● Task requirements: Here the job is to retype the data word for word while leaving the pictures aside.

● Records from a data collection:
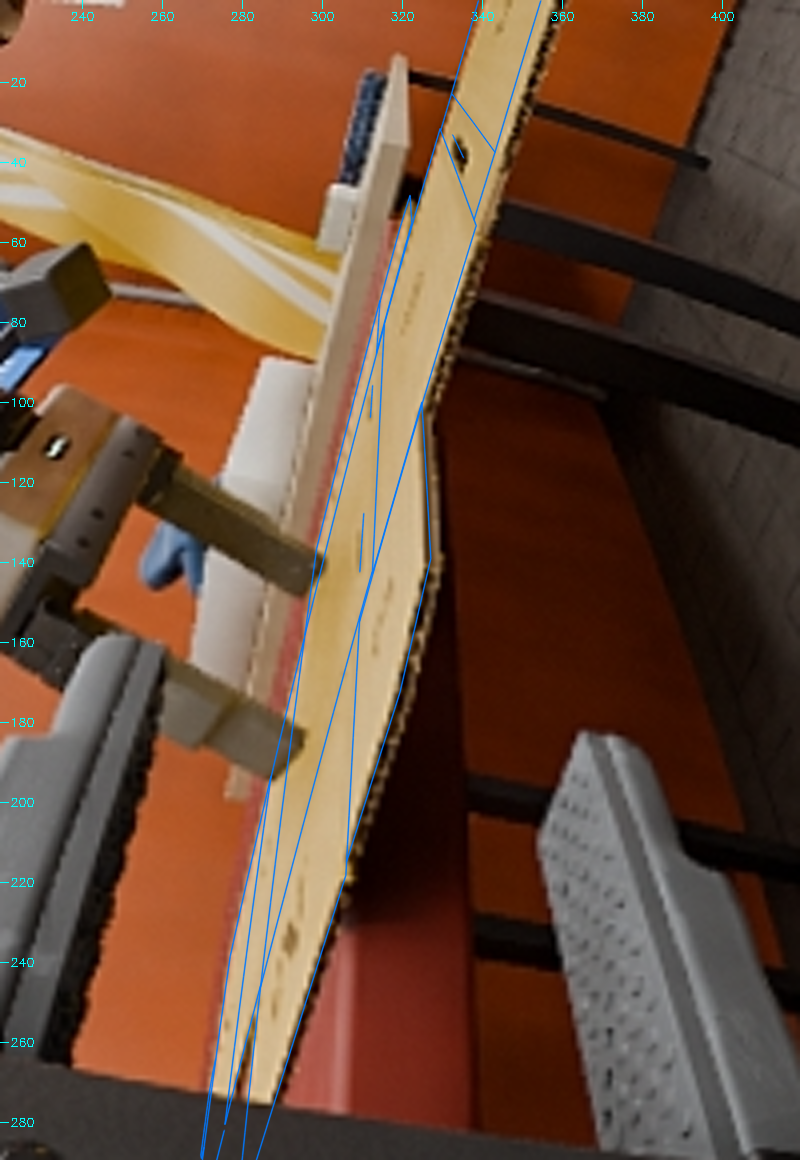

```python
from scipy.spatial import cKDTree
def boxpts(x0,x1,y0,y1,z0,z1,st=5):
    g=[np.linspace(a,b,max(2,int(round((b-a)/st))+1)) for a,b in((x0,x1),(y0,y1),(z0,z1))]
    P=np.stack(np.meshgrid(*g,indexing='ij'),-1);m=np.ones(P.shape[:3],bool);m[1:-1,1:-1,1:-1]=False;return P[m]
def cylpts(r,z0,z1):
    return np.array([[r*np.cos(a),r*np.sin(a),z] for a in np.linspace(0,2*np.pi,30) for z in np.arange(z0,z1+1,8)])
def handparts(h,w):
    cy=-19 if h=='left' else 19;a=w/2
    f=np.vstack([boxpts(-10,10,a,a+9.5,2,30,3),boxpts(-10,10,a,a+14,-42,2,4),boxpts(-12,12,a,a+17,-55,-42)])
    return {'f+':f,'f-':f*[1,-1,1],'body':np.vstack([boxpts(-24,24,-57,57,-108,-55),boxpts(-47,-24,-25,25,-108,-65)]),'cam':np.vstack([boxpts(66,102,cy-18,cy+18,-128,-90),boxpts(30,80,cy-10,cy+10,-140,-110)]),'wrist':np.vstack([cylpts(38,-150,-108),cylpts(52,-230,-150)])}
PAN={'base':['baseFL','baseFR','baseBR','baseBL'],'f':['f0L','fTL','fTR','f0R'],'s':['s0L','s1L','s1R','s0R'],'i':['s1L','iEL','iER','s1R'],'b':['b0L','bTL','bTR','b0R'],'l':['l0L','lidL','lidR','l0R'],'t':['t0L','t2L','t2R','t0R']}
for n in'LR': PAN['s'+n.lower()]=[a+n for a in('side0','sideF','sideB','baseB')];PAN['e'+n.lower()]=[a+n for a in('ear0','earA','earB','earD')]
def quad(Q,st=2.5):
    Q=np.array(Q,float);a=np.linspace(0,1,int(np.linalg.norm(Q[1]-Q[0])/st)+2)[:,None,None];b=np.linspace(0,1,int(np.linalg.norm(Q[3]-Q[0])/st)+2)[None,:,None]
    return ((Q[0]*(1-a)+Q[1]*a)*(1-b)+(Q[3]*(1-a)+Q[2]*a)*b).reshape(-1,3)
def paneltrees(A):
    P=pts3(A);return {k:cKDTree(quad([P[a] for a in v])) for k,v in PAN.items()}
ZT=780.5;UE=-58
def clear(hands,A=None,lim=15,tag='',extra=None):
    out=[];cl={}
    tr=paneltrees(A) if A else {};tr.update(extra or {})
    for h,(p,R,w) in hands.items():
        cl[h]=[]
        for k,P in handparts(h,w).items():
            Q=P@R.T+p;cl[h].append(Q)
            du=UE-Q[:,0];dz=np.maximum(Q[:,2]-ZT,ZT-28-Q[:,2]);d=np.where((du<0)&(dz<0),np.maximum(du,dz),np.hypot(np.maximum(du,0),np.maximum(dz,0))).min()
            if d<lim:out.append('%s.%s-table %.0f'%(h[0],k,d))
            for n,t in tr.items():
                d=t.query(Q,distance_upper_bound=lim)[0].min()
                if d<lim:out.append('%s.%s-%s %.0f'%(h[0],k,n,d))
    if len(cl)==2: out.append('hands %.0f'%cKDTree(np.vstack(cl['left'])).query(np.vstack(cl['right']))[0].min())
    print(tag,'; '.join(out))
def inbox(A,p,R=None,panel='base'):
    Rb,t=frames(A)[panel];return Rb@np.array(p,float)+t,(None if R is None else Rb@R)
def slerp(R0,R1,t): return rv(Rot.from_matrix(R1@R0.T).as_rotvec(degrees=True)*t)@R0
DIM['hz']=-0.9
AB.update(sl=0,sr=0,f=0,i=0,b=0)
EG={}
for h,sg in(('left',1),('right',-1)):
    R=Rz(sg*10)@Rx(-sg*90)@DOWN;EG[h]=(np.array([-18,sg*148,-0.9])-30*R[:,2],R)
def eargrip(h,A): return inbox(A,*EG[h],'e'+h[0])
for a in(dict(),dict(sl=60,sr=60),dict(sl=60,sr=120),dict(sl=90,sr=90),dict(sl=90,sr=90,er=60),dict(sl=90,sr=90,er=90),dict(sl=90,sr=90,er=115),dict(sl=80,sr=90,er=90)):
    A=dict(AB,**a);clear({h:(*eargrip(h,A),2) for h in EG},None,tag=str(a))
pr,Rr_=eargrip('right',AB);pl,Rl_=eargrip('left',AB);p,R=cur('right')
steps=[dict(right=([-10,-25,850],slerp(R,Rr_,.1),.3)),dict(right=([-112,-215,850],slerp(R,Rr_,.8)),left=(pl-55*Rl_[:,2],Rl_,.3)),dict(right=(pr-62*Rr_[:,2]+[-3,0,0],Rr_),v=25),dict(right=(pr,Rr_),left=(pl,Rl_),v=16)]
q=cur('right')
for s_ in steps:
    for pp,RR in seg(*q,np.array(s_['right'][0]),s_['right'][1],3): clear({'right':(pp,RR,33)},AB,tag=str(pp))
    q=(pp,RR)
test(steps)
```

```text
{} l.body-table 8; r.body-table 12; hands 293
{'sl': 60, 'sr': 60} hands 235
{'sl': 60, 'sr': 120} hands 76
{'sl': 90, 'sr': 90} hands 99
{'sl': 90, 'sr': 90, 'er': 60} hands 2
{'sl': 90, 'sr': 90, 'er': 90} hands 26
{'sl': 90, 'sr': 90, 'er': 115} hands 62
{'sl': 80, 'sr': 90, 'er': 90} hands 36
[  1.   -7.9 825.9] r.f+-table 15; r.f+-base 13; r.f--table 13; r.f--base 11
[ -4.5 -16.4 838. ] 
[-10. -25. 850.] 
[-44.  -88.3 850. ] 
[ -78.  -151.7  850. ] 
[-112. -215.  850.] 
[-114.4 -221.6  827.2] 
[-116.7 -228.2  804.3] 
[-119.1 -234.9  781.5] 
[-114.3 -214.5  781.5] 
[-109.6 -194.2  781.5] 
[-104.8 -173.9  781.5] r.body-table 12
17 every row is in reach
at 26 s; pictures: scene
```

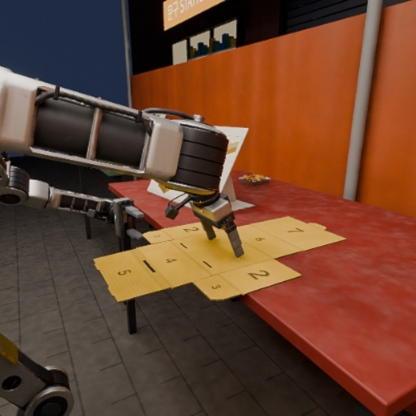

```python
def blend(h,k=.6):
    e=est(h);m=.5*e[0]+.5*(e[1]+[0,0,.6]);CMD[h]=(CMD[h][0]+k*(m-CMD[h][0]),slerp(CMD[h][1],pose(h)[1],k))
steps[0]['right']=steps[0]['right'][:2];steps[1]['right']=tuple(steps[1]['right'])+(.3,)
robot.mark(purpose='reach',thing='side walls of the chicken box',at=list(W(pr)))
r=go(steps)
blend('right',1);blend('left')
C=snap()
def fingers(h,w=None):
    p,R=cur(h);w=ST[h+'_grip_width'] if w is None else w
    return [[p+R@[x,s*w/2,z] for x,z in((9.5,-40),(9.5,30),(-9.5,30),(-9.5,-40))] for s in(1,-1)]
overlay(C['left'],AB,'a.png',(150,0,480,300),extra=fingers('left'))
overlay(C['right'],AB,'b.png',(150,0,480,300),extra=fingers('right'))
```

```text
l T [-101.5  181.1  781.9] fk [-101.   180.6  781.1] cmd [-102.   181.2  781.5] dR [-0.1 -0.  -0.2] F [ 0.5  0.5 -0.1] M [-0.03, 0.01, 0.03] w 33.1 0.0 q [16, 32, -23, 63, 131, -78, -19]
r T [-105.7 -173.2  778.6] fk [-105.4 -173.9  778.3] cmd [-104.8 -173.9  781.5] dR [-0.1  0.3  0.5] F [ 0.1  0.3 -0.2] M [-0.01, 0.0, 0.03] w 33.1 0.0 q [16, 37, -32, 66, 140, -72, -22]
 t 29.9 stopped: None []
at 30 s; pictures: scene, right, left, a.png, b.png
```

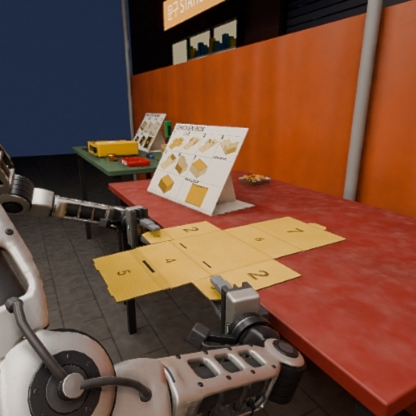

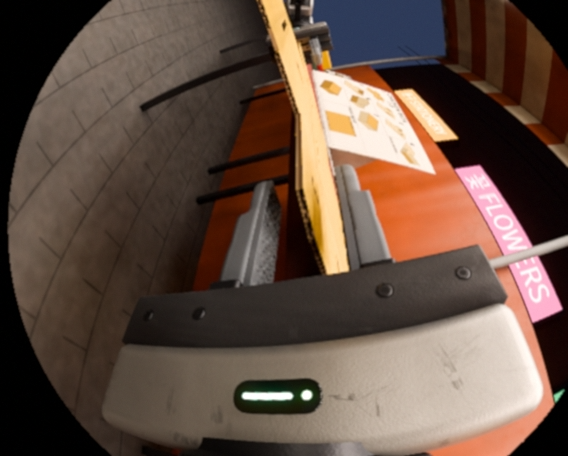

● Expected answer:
```python
from scipy.spatial import cKDTree
def boxpts(x0,x1,y0,y1,z0,z1,st=5):
    g=[np.linspace(a,b,max(2,int(round((b-a)/st))+1)) for a,b in((x0,x1),(y0,y1),(z0,z1))]
    P=np.stack(np.meshgrid(*g,indexing='ij'),-1);m=np.ones(P.shape[:3],bool);m[1:-1,1:-1,1:-1]=False;return P[m]
def cylpts(r,z0,z1):
    return np.array([[r*np.cos(a),r*np.sin(a),z] for a in np.linspace(0,2*np.pi,30) for z in np.arange(z0,z1+1,8)])
def handparts(h,w):
    cy=-19 if h=='left' else 19;a=w/2
    f=np.vstack([boxpts(-10,10,a,a+9.5,2,30,3),boxpts(-10,10,a,a+14,-42,2,4),boxpts(-12,12,a,a+17,-55,-42)])
    return {'f+':f,'f-':f*[1,-1,1],'body':np.vstack([boxpts(-24,24,-57,57,-108,-55),boxpts(-47,-24,-25,25,-108,-65)]),'cam':np.vstack([boxpts(66,102,cy-18,cy+18,-128,-90),boxpts(30,80,cy-10,cy+10,-140,-110)]),'wrist':np.vstack([cylpts(38,-150,-108),cylpts(52,-230,-150)])}
PAN={'base':['baseFL','baseFR','baseBR','baseBL'],'f':['f0L','fTL','fTR','f0R'],'s':['s0L','s1L','s1R','s0R'],'i':['s1L','iEL','iER','s1R'],'b':['b0L','bTL','bTR','b0R'],'l':['l0L','lidL','lidR','l0R'],'t':['t0L','t2L','t2R','t0R']}
for n in'LR': PAN['s'+n.lower()]=[a+n for a in('side0','sideF','sideB','baseB')];PAN['e'+n.lower()]=[a+n for a in('ear0','earA','earB','earD')]
def quad(Q,st=2.5):
    Q=np.array(Q,float);a=np.linspace(0,1,int(np.linalg.norm(Q[1]-Q[0])/st)+2)[:,None,None];b=np.linspace(0,1,int(np.linalg.norm(Q[3]-Q[0])/st)+2)[None,:,None]
    return ((Q[0]*(1-a)+Q[1]*a)*(1-b)+(Q[3]*(1-a)+Q[2]*a)*b).reshape(-1,3)
def paneltrees(A):
    P=pts3(A);return {k:cKDTree(quad([P[a] for a in v])) for k,v in PAN.items()}
ZT=780.5;UE=-58
def clear(hands,A=None,lim=15,tag='',extra=None):
    out=[];cl={}
    tr=paneltrees(A) if A else {};tr.update(extra or {})
    for h,(p,R,w) in hands.items():
        cl[h]=[]
        for k,P in handparts(h,w).items():
            Q=P@R.T+p;cl[h].append(Q)
            du=UE-Q[:,0];dz=np.maximum(Q[:,2]-ZT,ZT-28-Q[:,2]);d=np.where((du<0)&(dz<0),np.maximum(du,dz),np.hypot(np.maximum(du,0),np.maximum(dz,0))).min()
            if d<lim:out.append('%s.%s-table %.0f'%(h[0],k,d))
            for n,t in tr.items():
                d=t.query(Q,distance_upper_bound=lim)[0].min()
                if d<lim:out.append('%s.%s-%s %.0f'%(h[0],k,n,d))
    if len(cl)==2: out.append('hands %.0f'%cKDTree(np.vstack(cl['left'])).query(np.vstack(cl['right']))[0].min())
    print(tag,'; '.join(out))
def inbox(A,p,R=None,panel='base'):
    Rb,t=frames(A)[panel];return Rb@np.array(p,float)+t,(None if R is None else Rb@R)
def slerp(R0,R1,t): return rv(Rot.from_matrix(R1@R0.T).as_rotvec(degrees=True)*t)@R0
DIM['hz']=-0.9
AB.update(sl=0,sr=0,f=0,i=0,b=0)
EG={}
for h,sg in(('left',1),('right',-1)):
    R=Rz(sg*10)@Rx(-sg*90)@DOWN;EG[h]=(np.array([-18,sg*148,-0.9])-30*R[:,2],R)
def eargrip(h,A): return inbox(A,*EG[h],'e'+h[0])
for a in(dict(),dict(sl=60,sr=60),dict(sl=60,sr=120),dict(sl=90,sr=90),dict(sl=90,sr=90,er=60),dict(sl=90,sr=90,er=90),dict(sl=90,sr=90,er=115),dict(sl=80,sr=90,er=90)):
    A=dict(AB,**a);clear({h:(*eargrip(h,A),2) for h in EG},None,tag=str(a))
pr,Rr_=eargrip('right',AB);pl,Rl_=eargrip('left',AB);p,R=cur('right')
steps=[dict(right=([-10,-25,850],slerp(R,Rr_,.1),.3)),dict(right=([-112,-215,850],slerp(R,Rr_,.8)),left=(pl-55*Rl_[:,2],Rl_,.3)),dict(right=(pr-62*Rr_[:,2]+[-3,0,0],Rr_),v=25),dict(right=(pr,Rr_),left=(pl,Rl_),v=16)]
q=cur('right')
for s_ in steps:
    for pp,RR in seg(*q,np.array(s_['right'][0]),s_['right'][1],3): clear({'right':(pp,RR,33)},AB,tag=str(pp))
    q=(pp,RR)
test(steps)
```

```text
{} l.body-table 8; r.body-table 12; hands 293
{'sl': 60, 'sr': 60} hands 235
{'sl': 60, 'sr': 120} hands 76
{'sl': 90, 'sr': 90} hands 99
{'sl': 90, 'sr': 90, 'er': 60} hands 2
{'sl': 90, 'sr': 90, 'er': 90} hands 26
{'sl': 90, 'sr': 90, 'er': 115} hands 62
{'sl': 80, 'sr': 90, 'er': 90} hands 36
[  1.   -7.9 825.9] r.f+-table 15; r.f+-base 13; r.f--table 13; r.f--base 11
[ -4.5 -16.4 838. ] 
[-10. -25. 850.] 
[-44.  -88.3 850. ] 
[ -78.  -151.7  850. ] 
[-112. -215.  850.] 
[-114.4 -221.6  827.2] 
[-116.7 -228.2  804.3] 
[-119.1 -234.9  781.5] 
[-114.3 -214.5  781.5] 
[-109.6 -194.2  781.5] 
[-104.8 -173.9  781.5] r.body-table 12
17 every row is in reach
at 26 s; pictures: scene
```


```python
def blend(h,k=.6):
    e=est(h);m=.5*e[0]+.5*(e[1]+[0,0,.6]);CMD[h]=(CMD[h][0]+k*(m-CMD[h][0]),slerp(CMD[h][1],pose(h)[1],k))
steps[0]['right']=steps[0]['right'][:2];steps[1]['right']=tuple(steps[1]['right'])+(.3,)
robot.mark(purpose='reach',thing='side walls of the chicken box',at=list(W(pr)))
r=go(steps)
blend('right',1);blend('left')
C=snap()
def fingers(h,w=None):
    p,R=cur(h);w=ST[h+'_grip_width'] if w is None else w
    return [[p+R@[x,s*w/2,z] for x,z in((9.5,-40),(9.5,30),(-9.5,30),(-9.5,-40))] for s in(1,-1)]
overlay(C['left'],AB,'a.png',(150,0,480,300),extra=fingers('left'))
overlay(C['right'],AB,'b.png',(150,0,480,300),extra=fingers('right'))
```

```text
l T [-101.5  181.1  781.9] fk [-101.   180.6  781.1] cmd [-102.   181.2  781.5] dR [-0.1 -0.  -0.2] F [ 0.5  0.5 -0.1] M [-0.03, 0.01, 0.03] w 33.1 0.0 q [16, 32, -23, 63, 131, -78, -19]
r T [-105.7 -173.2  778.6] fk [-105.4 -173.9  778.3] cmd [-104.8 -173.9  781.5] dR [-0.1  0.3  0.5] F [ 0.1  0.3 -0.2] M [-0.01, 0.0, 0.03] w 33.1 0.0 q [16, 37, -32, 66, 140, -72, -22]
 t 29.9 stopped: None []
at 30 s; pictures: scene, right, left, a.png, b.png
```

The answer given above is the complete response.